[comp.mail.misc] dumb smart mailers

joe@hanauma (Joe Dellinger) (09/04/88)

	Our machine, "hanauma", is connected to a few sites (notably
decvax for historical reasons) via uucp links and is also on the arpa
net as "hanauma.stanford.edu".

	When I send mail to some distant site, usually it is best
to get to the local area via the arpanet and then make some uucp
hops to get where I want to go, ie "isis!timna!seb@boulder.colorado.edu".

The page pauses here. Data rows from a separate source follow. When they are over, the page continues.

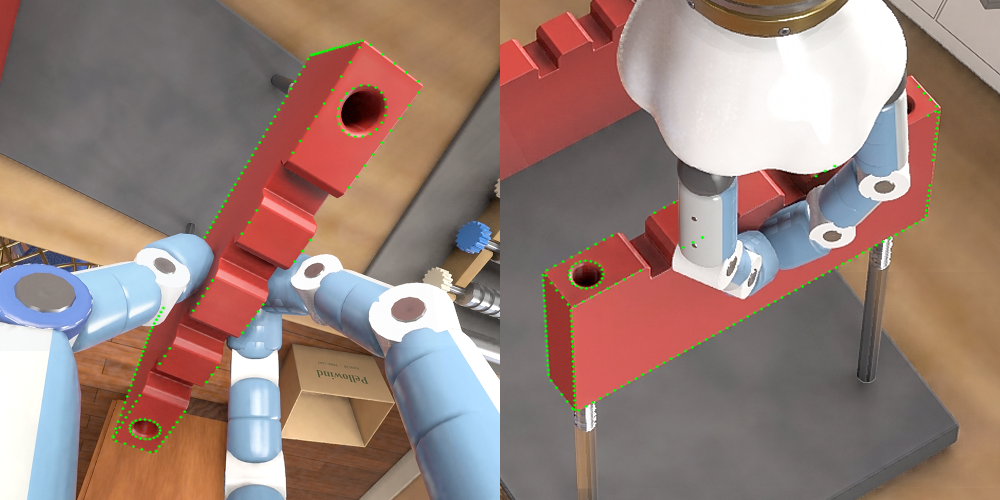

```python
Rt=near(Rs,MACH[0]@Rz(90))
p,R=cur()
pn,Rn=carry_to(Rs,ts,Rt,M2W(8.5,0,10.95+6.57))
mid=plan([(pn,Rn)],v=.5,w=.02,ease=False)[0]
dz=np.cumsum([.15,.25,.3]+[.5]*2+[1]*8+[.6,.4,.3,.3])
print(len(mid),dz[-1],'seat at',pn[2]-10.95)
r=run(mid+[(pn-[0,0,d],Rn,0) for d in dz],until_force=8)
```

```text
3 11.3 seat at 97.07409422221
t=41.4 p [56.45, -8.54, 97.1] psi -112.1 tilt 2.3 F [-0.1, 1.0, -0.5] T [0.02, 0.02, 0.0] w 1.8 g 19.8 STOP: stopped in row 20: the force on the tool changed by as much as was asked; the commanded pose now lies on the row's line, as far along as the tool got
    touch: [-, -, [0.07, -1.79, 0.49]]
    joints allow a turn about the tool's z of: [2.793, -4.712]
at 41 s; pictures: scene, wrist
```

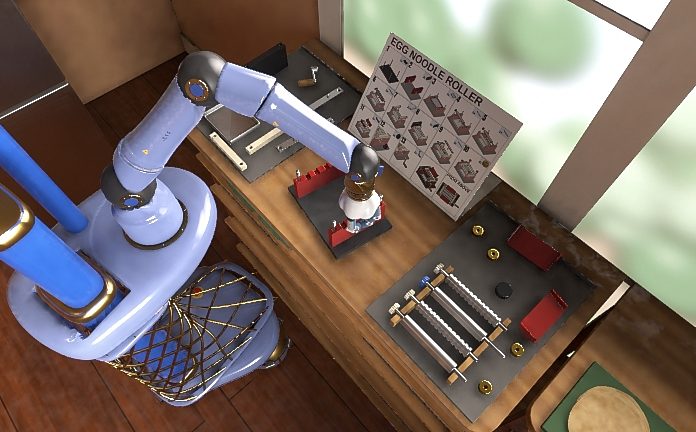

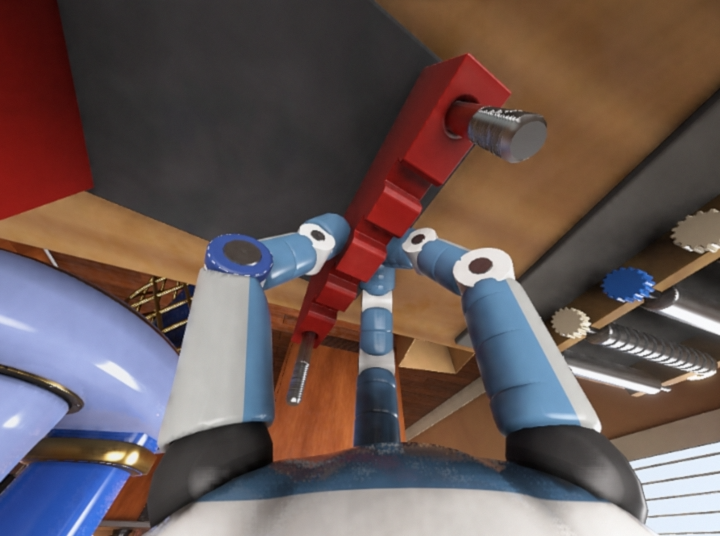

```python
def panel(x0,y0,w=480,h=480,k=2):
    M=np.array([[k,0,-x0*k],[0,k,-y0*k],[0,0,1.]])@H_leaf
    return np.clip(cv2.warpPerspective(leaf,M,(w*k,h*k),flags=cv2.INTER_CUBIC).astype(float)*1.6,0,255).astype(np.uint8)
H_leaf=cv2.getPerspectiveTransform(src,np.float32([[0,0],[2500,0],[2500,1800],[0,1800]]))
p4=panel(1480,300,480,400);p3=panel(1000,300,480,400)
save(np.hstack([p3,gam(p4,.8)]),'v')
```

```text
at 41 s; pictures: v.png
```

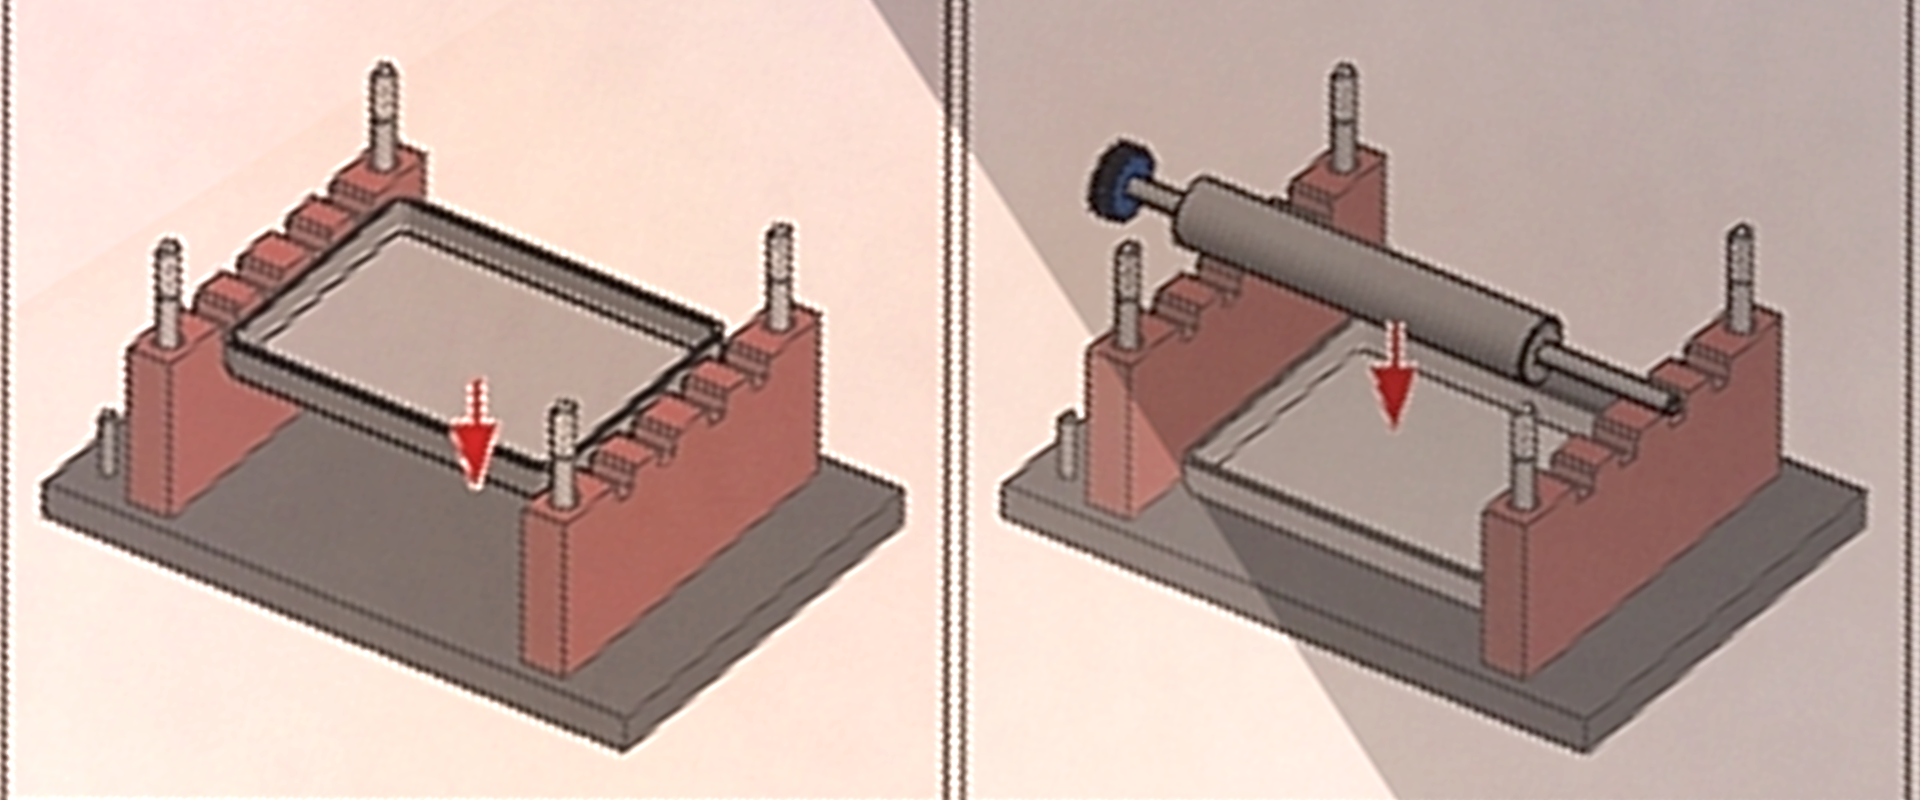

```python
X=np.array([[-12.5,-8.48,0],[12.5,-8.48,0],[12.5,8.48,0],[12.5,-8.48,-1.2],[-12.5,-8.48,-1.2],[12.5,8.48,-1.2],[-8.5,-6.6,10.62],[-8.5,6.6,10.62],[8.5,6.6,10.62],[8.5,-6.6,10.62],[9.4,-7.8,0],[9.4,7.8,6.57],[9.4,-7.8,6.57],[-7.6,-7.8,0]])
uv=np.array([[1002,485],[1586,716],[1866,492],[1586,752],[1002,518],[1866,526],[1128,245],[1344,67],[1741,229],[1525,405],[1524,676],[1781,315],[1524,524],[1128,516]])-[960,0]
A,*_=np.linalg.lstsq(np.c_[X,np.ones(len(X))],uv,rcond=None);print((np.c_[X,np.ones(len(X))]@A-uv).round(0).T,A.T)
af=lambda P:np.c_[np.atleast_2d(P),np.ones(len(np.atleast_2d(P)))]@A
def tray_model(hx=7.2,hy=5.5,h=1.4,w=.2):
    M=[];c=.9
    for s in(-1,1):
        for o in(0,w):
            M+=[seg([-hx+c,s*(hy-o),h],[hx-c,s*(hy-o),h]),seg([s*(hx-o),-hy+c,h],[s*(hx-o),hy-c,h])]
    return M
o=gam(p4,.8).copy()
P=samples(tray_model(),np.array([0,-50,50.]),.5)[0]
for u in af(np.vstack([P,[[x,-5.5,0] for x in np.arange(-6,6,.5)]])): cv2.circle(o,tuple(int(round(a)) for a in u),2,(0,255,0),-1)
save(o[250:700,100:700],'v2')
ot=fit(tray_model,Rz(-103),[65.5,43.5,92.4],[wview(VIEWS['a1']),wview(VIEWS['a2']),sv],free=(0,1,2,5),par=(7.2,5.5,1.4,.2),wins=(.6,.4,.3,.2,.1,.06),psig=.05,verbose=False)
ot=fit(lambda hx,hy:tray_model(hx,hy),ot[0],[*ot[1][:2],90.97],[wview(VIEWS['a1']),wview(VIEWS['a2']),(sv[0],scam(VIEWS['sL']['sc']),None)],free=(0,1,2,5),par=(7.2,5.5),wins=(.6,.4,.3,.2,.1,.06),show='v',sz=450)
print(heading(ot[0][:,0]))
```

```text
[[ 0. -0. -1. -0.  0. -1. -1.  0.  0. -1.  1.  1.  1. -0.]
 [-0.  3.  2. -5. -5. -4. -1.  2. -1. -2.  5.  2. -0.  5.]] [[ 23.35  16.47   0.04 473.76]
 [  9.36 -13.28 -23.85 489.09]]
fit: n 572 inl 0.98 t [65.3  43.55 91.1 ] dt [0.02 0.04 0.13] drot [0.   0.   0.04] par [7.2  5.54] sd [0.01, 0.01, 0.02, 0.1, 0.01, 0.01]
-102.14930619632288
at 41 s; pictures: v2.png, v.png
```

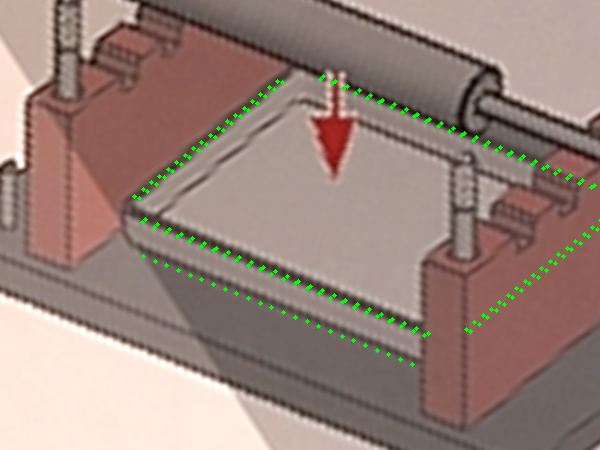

	The problem comes when somebody tries to invert this route.
Machines with "smart" mailers (such as isis) grab the mail destined
for us, no matter what the specified routing, and send it on to us
through decvax, which can take a week!

	I had thought that the correct way to announce that you
were also on the arpanet was to list yourself as a possible gateway;
this turned out to be an incredibly bad idea as machines all over
the country decided we were the BEST Stanford gateway, and started
routing all Stanford mail through New Hampshire!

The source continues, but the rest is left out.